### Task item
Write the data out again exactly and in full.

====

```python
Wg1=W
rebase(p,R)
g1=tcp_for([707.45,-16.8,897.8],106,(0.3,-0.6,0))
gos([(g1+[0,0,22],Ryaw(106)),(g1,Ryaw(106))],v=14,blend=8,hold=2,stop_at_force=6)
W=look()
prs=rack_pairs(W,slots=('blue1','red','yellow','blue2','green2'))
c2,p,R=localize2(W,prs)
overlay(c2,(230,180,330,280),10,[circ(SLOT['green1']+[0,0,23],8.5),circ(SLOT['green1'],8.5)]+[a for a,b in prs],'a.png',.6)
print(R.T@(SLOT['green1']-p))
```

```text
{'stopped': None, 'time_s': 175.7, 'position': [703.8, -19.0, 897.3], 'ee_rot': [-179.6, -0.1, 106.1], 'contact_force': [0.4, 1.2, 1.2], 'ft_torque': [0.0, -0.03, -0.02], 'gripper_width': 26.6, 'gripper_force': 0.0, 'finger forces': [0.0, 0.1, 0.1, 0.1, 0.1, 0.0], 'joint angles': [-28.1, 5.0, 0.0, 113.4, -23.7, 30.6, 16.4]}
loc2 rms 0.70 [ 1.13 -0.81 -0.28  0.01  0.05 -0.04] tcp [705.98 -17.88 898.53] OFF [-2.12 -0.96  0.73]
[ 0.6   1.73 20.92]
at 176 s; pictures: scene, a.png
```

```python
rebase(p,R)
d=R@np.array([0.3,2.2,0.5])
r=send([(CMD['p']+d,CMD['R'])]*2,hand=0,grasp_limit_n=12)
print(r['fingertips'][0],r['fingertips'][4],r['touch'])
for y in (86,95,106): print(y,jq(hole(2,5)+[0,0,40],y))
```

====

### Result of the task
```python
Wg1=W
rebase(p,R)
g1=tcp_for([707.45,-16.8,897.8],106,(0.3,-0.6,0))
gos([(g1+[0,0,22],Ryaw(106)),(g1,Ryaw(106))],v=14,blend=8,hold=2,stop_at_force=6)
W=look()
prs=rack_pairs(W,slots=('blue1','red','yellow','blue2','green2'))
c2,p,R=localize2(W,prs)
overlay(c2,(230,180,330,280),10,[circ(SLOT['green1']+[0,0,23],8.5),circ(SLOT['green1'],8.5)]+[a for a,b in prs],'a.png',.6)
print(R.T@(SLOT['green1']-p))
```

```text
{'stopped': None, 'time_s': 175.7, 'position': [703.8, -19.0, 897.3], 'ee_rot': [-179.6, -0.1, 106.1], 'contact_force': [0.4, 1.2, 1.2], 'ft_torque': [0.0, -0.03, -0.02], 'gripper_width': 26.6, 'gripper_force': 0.0, 'finger forces': [0.0, 0.1, 0.1, 0.1, 0.1, 0.0], 'joint angles': [-28.1, 5.0, 0.0, 113.4, -23.7, 30.6, 16.4]}
loc2 rms 0.70 [ 1.13 -0.81 -0.28  0.01  0.05 -0.04] tcp [705.98 -17.88 898.53] OFF [-2.12 -0.96  0.73]
[ 0.6   1.73 20.92]
at 176 s; pictures: scene, a.png
```

```python
rebase(p,R)
d=R@np.array([0.3,2.2,0.5])
r=send([(CMD['p']+d,CMD['R'])]*2,hand=0,grasp_limit_n=12)
print(r['fingertips'][0],r['fingertips'][4],r['touch'])
for y in (86,95,106): print(y,jq(hole(2,5)+[0,0,40],y))
```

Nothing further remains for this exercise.